А Михаила Иванович все продолжал добродушно гудеть насчет дочерей Татева:
— А восхочешь, меньшую отдаст, Анютку. Ей по осени пятнадцать сполнится. Петр Иваныч — муж справный, отечество у него знатное, из Ряполовских корни ведет, и нос от тебя воротить не станет — де, без роду, без племени зятек достанется. Не иначе как полюбился ты ему, согласен и с потерькой в чести.

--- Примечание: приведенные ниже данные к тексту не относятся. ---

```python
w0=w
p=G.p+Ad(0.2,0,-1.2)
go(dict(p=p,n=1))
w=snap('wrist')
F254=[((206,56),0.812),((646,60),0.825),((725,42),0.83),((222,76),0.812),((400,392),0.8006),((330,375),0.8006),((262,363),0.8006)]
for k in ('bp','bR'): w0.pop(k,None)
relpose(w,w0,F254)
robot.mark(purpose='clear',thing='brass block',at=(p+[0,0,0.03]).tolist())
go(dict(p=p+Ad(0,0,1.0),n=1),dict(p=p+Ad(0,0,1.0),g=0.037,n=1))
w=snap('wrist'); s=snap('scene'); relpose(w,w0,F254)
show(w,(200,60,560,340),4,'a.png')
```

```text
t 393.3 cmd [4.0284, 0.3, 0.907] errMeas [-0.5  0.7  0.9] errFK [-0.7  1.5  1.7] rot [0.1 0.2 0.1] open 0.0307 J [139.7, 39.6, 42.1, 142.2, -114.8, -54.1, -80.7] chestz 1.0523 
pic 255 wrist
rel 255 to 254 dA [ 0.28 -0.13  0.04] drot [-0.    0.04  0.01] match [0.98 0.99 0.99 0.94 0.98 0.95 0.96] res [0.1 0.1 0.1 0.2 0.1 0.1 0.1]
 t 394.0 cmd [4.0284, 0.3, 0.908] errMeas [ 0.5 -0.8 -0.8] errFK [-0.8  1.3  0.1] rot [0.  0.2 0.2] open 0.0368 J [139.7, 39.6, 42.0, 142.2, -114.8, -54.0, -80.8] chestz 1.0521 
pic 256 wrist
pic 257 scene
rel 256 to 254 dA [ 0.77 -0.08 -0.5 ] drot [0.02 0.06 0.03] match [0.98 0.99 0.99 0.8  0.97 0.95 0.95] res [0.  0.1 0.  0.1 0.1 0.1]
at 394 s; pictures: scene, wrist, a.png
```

Ну вот, и этот туда же. Далась им эта потерька. Прямо-таки чуть ли не трясутся за нее, аж противно становится. Нет, сама честь — это замечательно, но она не в том, чтобы сидеть в Думе непременно ближе к парю, чем, скажем, представитель другого рода, который засветился на службе у Великих московских князей чуточку, всего лет на двадцать — тридцать, позже тебя. Или отказываться командовать полком левой руки, поскольку руководить сторожевым, который почетнее, царь поставил более худородного. Идиотизм! Потому и вырвалось у меня сгоряча:
— Лучше Долгорукому честь уронить, чем голову.
— Вот и сразу видать, что не русский ты человек, Константин Юрьич, — попенял мне Воротынский. — Может, у вас во фряжских землях на оное особо и не глядят, а на Руси иное. У нас ежели честь утеряна, то и голова ни к чему. Да и сказал ты так не подумавши — нечем тебе ему пригрозить.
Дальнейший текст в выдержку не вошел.